Whatsoever I don't honestly believe we can have a complete/satisfactory knowledge can be acquired in this way, we actually need to know from where this laws emerge from. As an example, how are we going to figure (say) the properties of fundamental particles? It seems to me that if you keep asking "why?" you eventually need a detailed description, the sort of fundamental physics we have always think about.
And, this might be just a wrong perception but it seems to me that the "reductionist approach" is far more general, at least in the sense we only need to know the law of gravity (and dynamics, of course) to compute the behavior of an arbitrary number of apples, this also applies to any other system where gravity is acting. On the other side you need to have a "lot's of falling things law", "orbital's motion law", "single falling ball law", etc...
7 comments:
I also find the emergence approach to be pessimistic, but he sure made some interesting points. Apparently power laws are symptoms of some (emergent or non-emergent?) behaviors, and was one of his main points in the conference he gave at unam. However he admitted himself not to be able to show any proof of his theories after 10 years. Sadly as i said in my previous comment we could not hear much on the topic thanks to Mexican bureaucracy, so i am not well informed.
Sure, some points are quite interesting. Actually there is no doubt that emergent phenomena exist and that collective "conspiracies" account for some remarkable phenomena, my favorite example is well known: the index of refraction (see Why the speed of light is reduced in a transparent medium. Mary B. James, David J. Griffiths. Am. J. Phys, Vol. 60, No. 4. ).
What concerns me is his attitude that "fundamental (reduccionist) physics" should be abandoned, that all that matters is emergent phenomena and the search for fundamental blocks is similar to the idolatry of a totem (he used a quite a funny drawing for that part). Of course, that is only the impression I got, maybe he is preaching a different attitude!
By the way, do you have some insight in to Newton's first law as an emergent one?
:D fuiste a la segunda? en el instituto de física? oooh tan cerca y tan lejos, iba a ir! pero se me olvidó tenia mucha tarea, y yo que me la vivia en el instituto aaa qué buena onda pero bueno saludines!
could emergence phenomena explain why meanwhile more and more enthusiam we pour, less and less responses among the CUCEI individuals are showed? :)
Well, you probably know my thoughts about CUCEI, unfortunately enough I won't comment any further about it here.
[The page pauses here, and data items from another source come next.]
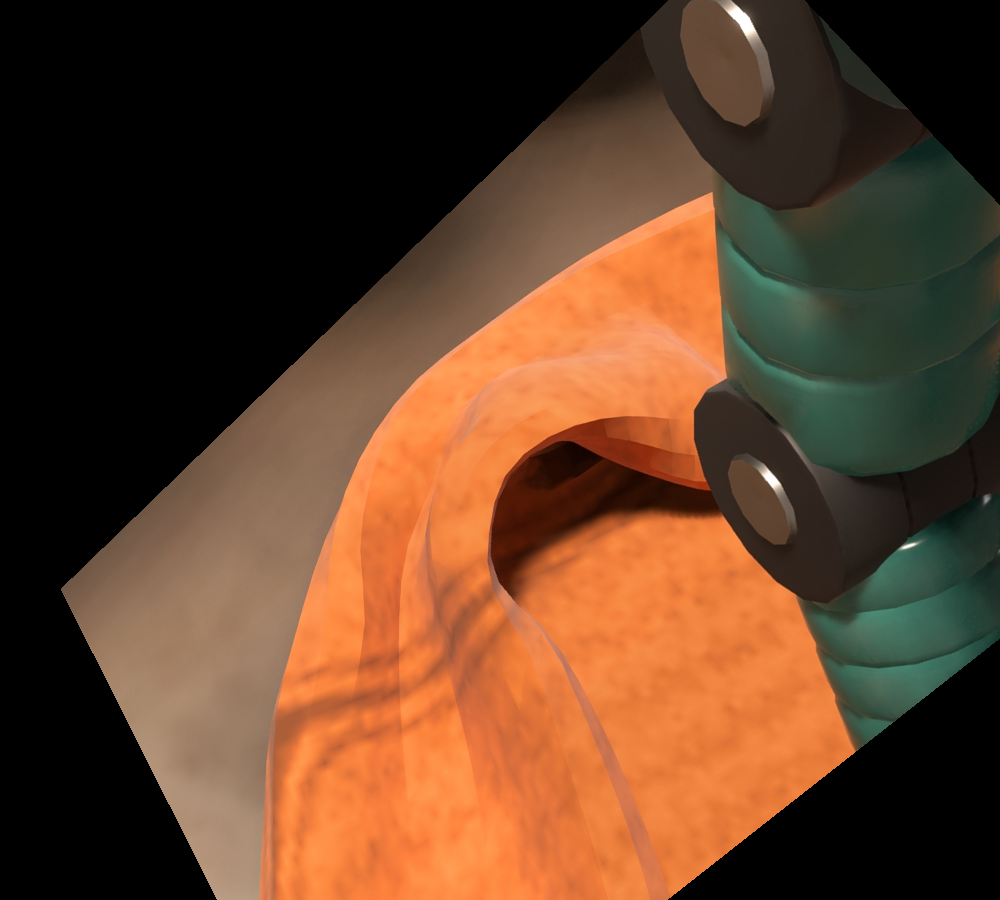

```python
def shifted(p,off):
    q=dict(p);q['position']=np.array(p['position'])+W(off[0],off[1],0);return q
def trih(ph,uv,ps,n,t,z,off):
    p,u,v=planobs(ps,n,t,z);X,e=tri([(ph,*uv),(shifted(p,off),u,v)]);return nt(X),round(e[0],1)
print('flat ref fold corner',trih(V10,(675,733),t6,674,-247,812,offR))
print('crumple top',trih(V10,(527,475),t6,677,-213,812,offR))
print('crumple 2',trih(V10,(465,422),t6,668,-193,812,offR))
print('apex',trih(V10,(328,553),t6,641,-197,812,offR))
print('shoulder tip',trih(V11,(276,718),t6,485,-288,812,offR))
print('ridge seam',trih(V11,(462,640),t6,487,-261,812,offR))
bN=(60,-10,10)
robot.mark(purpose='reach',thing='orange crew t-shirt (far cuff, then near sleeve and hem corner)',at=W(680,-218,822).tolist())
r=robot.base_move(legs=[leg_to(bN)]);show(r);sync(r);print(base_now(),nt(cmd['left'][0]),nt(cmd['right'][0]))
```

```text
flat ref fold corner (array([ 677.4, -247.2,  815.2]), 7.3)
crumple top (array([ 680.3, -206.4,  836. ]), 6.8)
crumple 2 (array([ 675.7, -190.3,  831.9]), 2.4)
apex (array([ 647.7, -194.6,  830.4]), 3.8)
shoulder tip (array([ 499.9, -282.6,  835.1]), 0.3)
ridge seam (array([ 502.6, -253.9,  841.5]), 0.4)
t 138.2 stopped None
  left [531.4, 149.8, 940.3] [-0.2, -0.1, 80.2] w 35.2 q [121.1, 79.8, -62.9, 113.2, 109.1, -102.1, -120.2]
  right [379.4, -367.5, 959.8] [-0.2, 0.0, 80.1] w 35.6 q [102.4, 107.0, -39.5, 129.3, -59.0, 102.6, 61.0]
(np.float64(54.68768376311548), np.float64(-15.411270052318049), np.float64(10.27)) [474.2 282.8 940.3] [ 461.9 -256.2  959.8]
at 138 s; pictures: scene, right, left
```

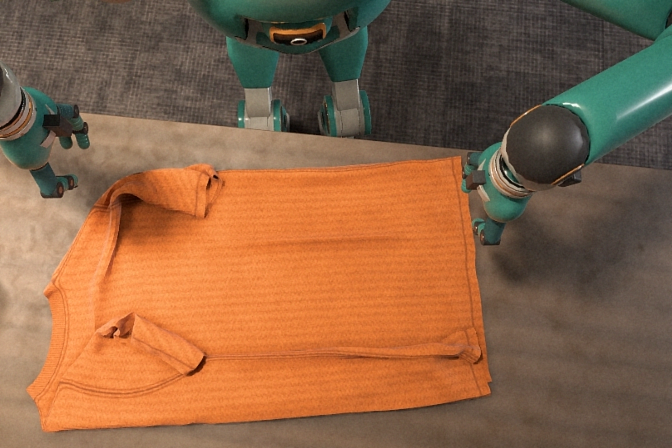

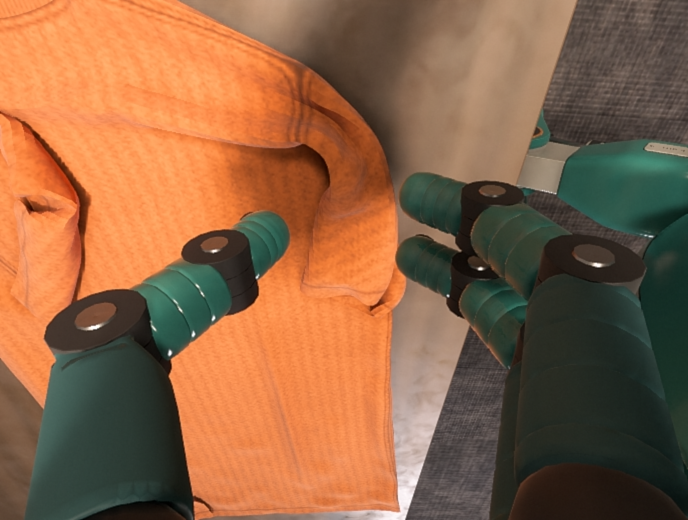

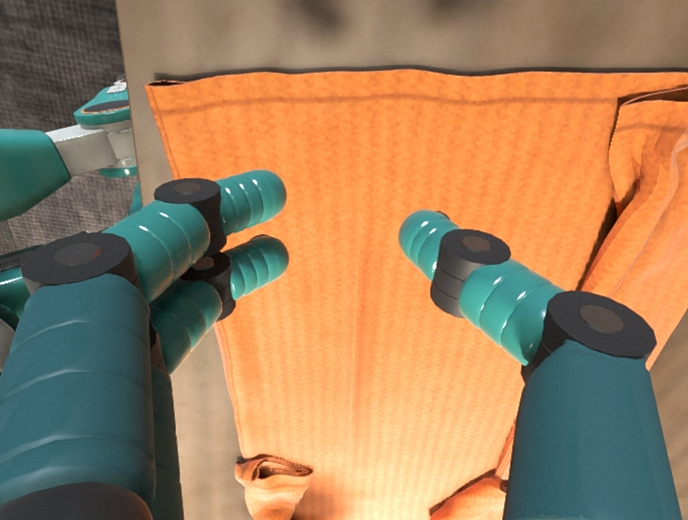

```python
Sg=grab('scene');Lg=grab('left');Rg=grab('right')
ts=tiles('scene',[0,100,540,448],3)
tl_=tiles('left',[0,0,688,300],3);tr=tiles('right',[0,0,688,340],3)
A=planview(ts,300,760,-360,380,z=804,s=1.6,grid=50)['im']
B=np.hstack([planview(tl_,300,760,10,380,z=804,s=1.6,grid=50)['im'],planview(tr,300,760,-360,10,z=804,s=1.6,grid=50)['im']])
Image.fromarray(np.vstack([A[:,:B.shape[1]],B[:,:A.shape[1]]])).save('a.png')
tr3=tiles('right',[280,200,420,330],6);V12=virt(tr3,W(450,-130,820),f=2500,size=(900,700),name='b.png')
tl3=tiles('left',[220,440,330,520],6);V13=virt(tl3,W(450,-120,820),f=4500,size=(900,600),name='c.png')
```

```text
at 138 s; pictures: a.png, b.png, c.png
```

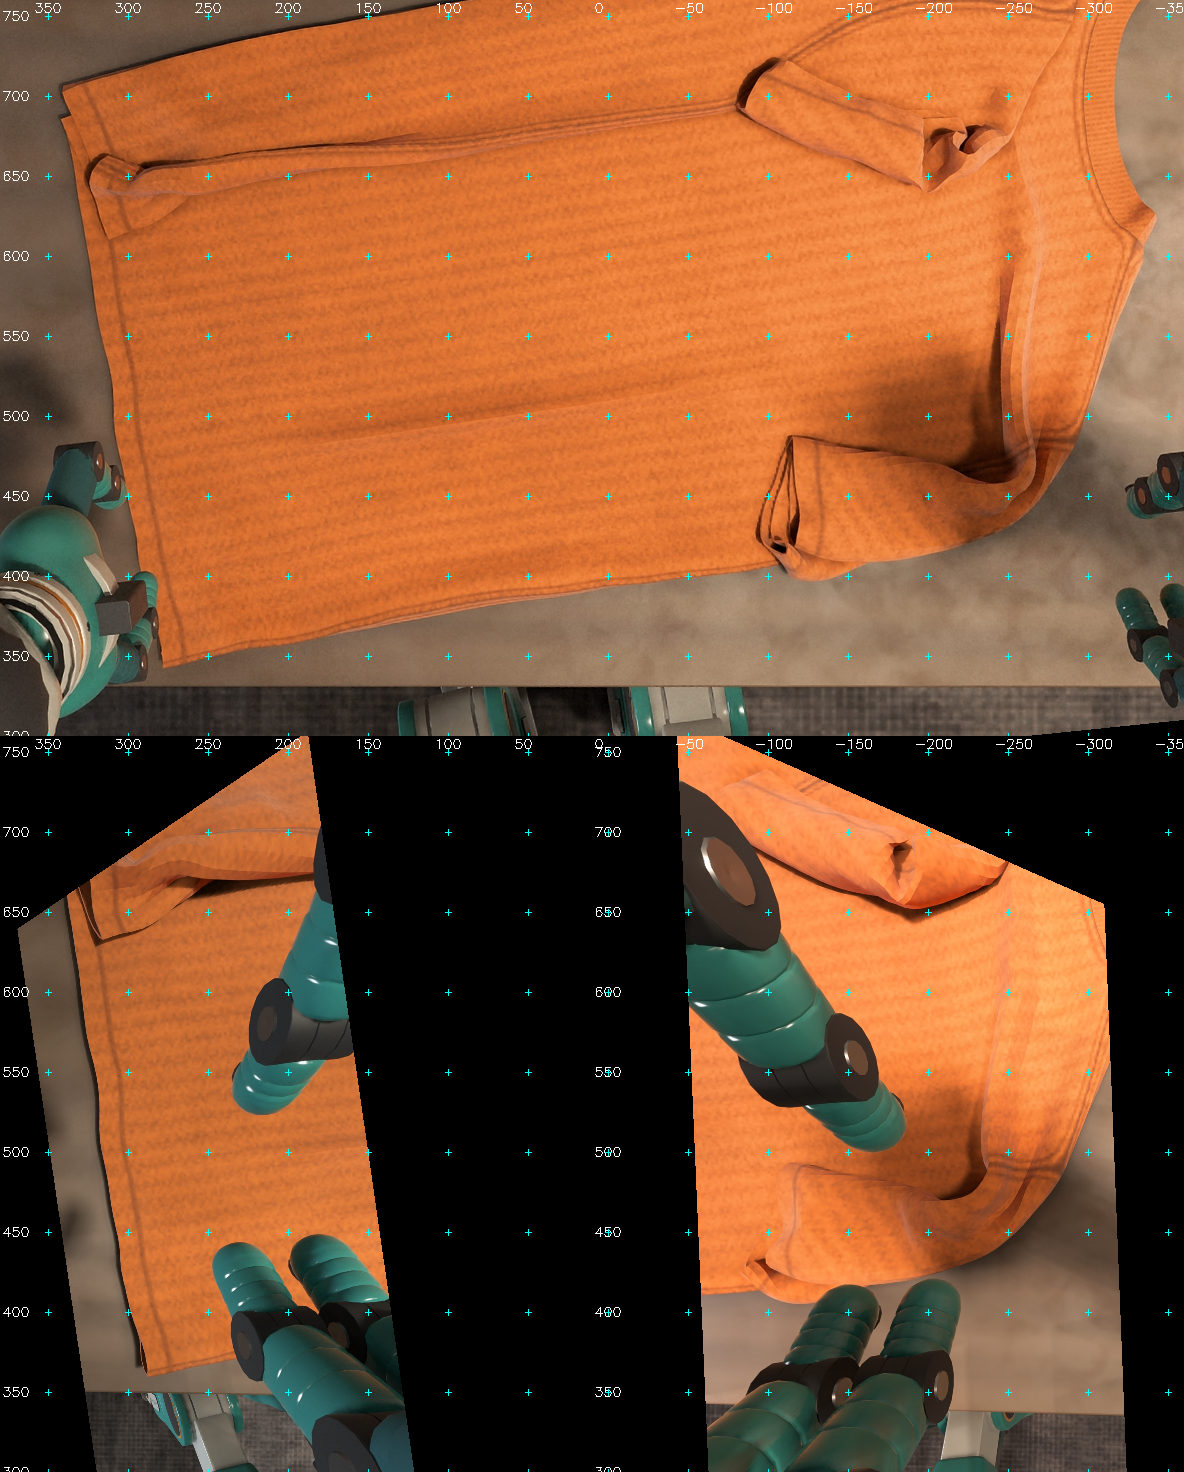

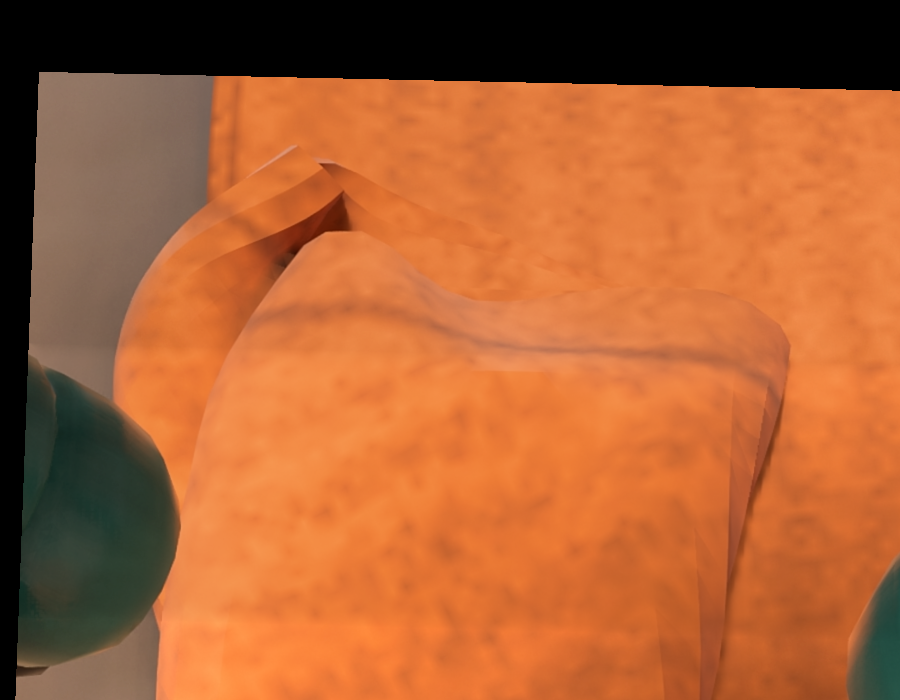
An observer on a train sees a ball fall straight down, while one off the tracks looking into a window of the train sees the ball fall on an angled path. General relativity is based on this inertial symmetry breaking and is in part why the term "inertial frames of reference" was coined such. The special case when the dimension of time is asymmetric is Special Relativity.
General Relativity uses spatial transformations to restore symmetry and Special Relativity uses time transformations to restore symmetry.
I know. Your post is 3 years old. But I thought it was interesting!
Also, classical Newtonian mechanics can also be considered as emerging from quantum mechanics. Newton's laws are just limiting cases of quantum mechanics applied to bodies with large masses.
So we have emergent behavior based on both Relativity and Quantum Mechanics.